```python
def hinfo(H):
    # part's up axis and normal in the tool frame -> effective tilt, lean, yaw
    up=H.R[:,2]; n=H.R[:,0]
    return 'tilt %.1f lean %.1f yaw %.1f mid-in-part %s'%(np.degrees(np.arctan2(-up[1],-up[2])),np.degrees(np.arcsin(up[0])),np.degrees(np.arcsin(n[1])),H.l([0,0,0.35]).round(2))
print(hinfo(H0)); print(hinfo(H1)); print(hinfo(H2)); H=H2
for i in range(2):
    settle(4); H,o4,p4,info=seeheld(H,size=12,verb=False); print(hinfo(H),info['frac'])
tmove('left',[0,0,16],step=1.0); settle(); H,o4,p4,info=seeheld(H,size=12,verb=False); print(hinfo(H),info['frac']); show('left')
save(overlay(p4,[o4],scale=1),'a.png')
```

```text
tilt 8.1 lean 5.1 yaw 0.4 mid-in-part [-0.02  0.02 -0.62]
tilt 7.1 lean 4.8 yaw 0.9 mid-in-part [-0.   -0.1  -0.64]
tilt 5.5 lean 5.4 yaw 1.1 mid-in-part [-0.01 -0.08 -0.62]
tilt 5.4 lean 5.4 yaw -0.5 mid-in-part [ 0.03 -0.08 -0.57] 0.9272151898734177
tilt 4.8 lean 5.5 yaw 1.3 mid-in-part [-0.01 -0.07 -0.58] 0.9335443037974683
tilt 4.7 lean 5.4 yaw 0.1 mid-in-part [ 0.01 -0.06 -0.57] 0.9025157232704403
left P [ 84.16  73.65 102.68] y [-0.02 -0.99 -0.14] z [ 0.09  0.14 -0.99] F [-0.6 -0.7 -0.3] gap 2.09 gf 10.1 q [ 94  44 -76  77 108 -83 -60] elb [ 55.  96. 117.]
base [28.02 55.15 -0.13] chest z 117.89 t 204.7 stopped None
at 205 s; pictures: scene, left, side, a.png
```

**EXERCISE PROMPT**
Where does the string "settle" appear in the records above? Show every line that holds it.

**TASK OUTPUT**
    settle(4); H,o4,p4,info=seeheld(H,size=12,verb=False); print(hinfo(H),info['frac'])
tmove('left',[0,0,16],step=1.0); settle(); H,o4,p4,info=seeheld(H,size=12,verb=False); print(hinfo(H),info['frac']); show('left')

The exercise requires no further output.